Efforts to use AI to predict crime have been fraught with controversy due to the potential to replicate existing biases in policing. But a new system powered by machine learning holds the promise of not only making better predictions but also highlighting these biases.
If there’s one thing that modern machine learning is good at, it’s spotting patterns and making predictions. So, it’s perhaps unsurprising that many in the policy and law enforcement world are keen to put these skills to use. Proponents want to train AI models with historical crime records and other relevant data to predict when and where crimes are likely to happen and use the results to direct policing efforts.
The problem is that this kind of data often hides all kinds of biases that can be too easily replicated when used to train algorithms unthinkingly. Previous approaches have sometimes included spurious variables such as the presence of graffiti or demographic data, which can easily lead models to make flawed associations based on racial or socioeconomic criteria.
Even basic police data on reported crimes or numbers of arrests can contain hidden biases. Heavy policing of certain areas assumed to be high in crime due to pre-existing prejudices will almost inevitably lead to more arrests. And in areas with high distrust of police, crimes can often go unreported.
Nonetheless, being able to anticipate trends in criminal activity ahead of time could benefit society. So, a group from the University of Chicago has developed a new machine learning system that can predict when and where crimes are likely to happen better than previous systems and also be used to probe systemic biases in policing.
The researchers first collated several years’ worth of data from Chicago police on violent and property crimes, as well as the number of arrests resulting from each incident. They used this data to train a suite of AI models that show how changes in each of these variables impacts the others.
This allowed the team to predict crime levels in 1,000-foot-wide areas of the city up to a week in advance with 90 percent accuracy, as reported in a recent paper in Nature Human Behaviour. The researchers also showed their approach achieved similar accuracy when trained on data from seven other US cities.

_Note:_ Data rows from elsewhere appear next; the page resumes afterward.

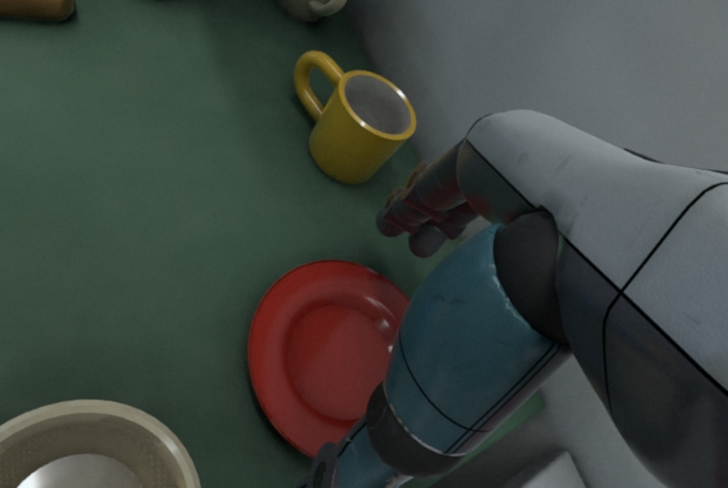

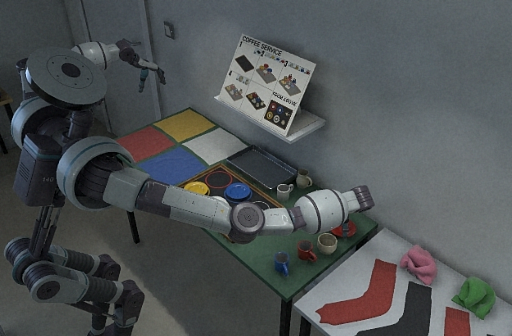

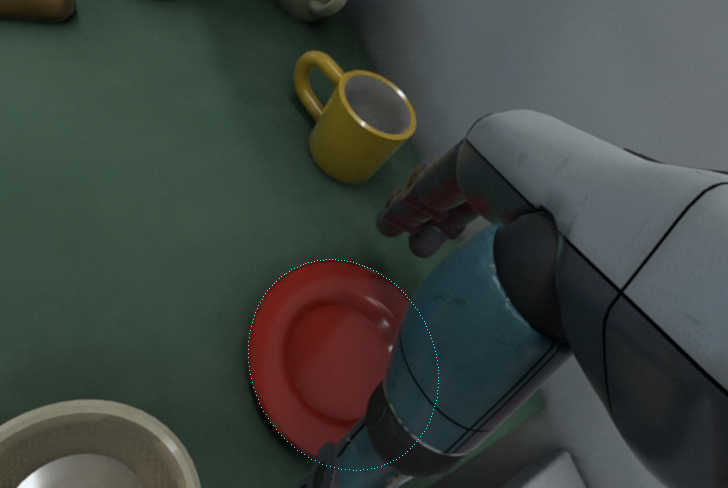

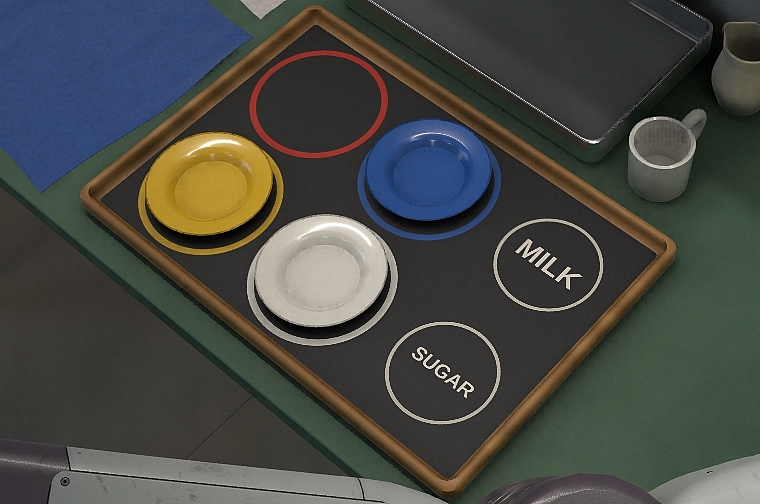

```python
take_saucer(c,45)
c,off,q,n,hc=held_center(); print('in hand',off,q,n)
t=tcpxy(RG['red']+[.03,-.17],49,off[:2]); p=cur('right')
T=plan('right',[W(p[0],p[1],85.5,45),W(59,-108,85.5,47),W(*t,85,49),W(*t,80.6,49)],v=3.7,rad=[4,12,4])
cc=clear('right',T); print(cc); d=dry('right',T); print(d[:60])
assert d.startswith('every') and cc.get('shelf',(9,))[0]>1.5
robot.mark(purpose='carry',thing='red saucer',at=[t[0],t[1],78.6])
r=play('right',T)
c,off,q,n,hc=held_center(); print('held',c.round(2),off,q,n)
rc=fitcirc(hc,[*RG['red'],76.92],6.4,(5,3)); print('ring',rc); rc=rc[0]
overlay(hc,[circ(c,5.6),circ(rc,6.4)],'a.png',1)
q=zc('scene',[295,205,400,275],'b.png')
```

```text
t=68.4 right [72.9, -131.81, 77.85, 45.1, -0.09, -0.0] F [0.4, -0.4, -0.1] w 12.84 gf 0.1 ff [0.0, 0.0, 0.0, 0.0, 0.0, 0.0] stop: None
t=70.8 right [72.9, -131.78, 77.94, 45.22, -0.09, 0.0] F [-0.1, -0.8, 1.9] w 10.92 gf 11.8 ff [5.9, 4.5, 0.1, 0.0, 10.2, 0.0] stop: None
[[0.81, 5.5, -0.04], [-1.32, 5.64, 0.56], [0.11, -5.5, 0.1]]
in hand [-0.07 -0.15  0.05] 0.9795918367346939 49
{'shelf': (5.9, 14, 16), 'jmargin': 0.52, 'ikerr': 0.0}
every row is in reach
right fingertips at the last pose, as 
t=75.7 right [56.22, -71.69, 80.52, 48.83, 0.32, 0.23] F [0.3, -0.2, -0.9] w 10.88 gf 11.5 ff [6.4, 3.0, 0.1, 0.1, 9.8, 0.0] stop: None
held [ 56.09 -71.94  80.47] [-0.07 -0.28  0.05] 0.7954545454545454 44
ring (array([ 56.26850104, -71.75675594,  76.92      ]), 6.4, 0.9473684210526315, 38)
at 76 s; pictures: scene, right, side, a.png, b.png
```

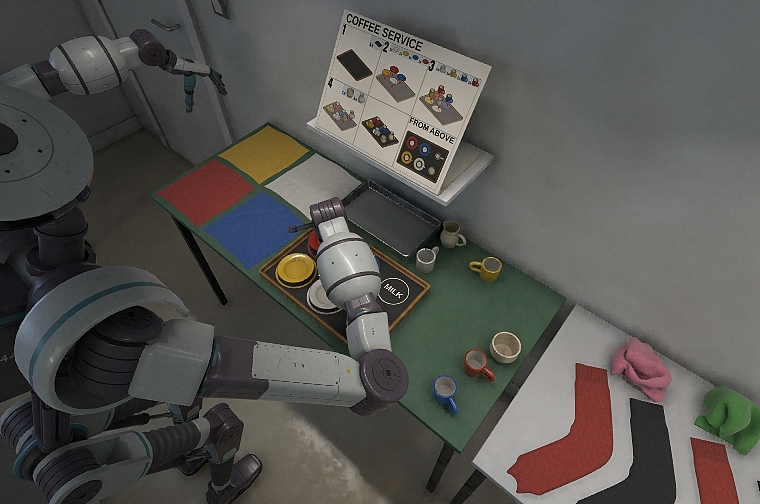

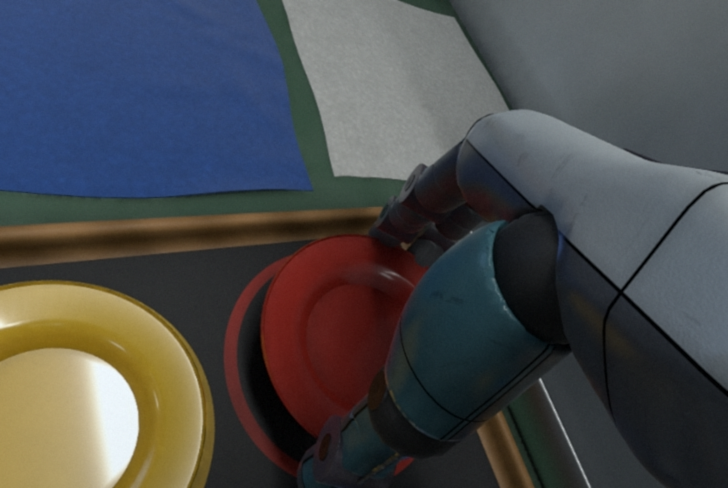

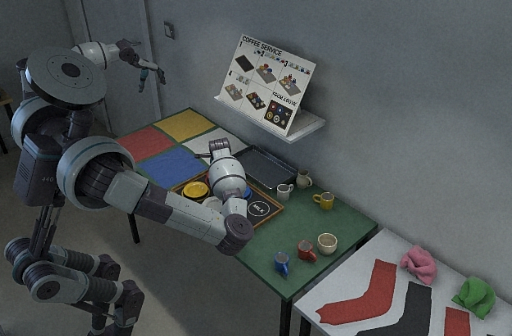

And when they tested it on a dataset from a predictive policing challenge run by the National Institute of Justice, they outperformed the best approach in 119 of 120 testing categories.
The researchers put their success down to abandoning approaches that impose spatial constraints on the model by assuming crime appears in hotspots before spreading to surrounding areas. Instead, their model was able to capture more complex connections that could be mediated by transport links, communication networks, or demographic similarities between different regions of the city.
However, in recognition that the data used for the study was likely to have been tainted by existing biases in policing practices, the researchers also investigated how their model could be used to uncover how such prejudices could be distorting the way law enforcement deploys its resources.
When the team artificially boosted the levels of both violent and property crime in wealthier neighborhoods, the arrests jumped, as those in poorer areas dropped. In contrast, when crime levels were boosted in poor areas, there was no rise in arrests. The implication, say the researchers, is that wealthier neighborhoods are prioritized by police and can draw resources away from poorer ones.
To validate their findings, the researchers also analyzed the raw police data, using the seasonal increase in crime during the summer months to investigate the effect of elevated crime rates in different areas. The results mirrored the trends identified by their model.
Despite its accuracy, study leader Ishanu Chattopadhyay said in a press release that the tool should not be used to directly determine the allocation of police resources, but instead as a tool to investigate better policing strategies. He describes the system as a “digital twin of urban environments” that can help police understand the effects of varying crime or enforcement levels across different parts of the city.
Whether the research can help direct the field of predictive policing in a more conscientious and responsible direction remains to be seen, but any effort to balance the technology’s public safety potential against its sizable risks is a step in the right direction.